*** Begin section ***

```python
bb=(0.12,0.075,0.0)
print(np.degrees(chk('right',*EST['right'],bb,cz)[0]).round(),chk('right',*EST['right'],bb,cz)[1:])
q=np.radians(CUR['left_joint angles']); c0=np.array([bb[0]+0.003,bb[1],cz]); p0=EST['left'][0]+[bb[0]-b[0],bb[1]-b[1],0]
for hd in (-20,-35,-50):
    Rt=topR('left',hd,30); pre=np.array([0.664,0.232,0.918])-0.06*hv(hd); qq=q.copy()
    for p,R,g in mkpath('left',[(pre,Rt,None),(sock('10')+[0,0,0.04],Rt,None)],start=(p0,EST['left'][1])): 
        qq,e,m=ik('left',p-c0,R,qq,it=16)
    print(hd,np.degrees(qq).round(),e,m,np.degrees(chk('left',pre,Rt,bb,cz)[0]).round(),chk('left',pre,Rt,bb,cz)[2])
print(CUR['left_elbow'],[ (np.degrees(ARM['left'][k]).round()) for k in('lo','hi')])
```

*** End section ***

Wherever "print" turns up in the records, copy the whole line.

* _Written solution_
print(np.degrees(chk('right',*EST['right'],bb,cz)[0]).round(),chk('right',*EST['right'],bb,cz)[1:])
    print(hd,np.degrees(qq).round(),e,m,np.degrees(chk('left',pre,Rt,bb,cz)[0]).round(),chk('left',pre,Rt,bb,cz)[2])
print(CUR['left_elbow'],[ (np.degrees(ARM['left'][k]).round()) for k in('lo','hi')])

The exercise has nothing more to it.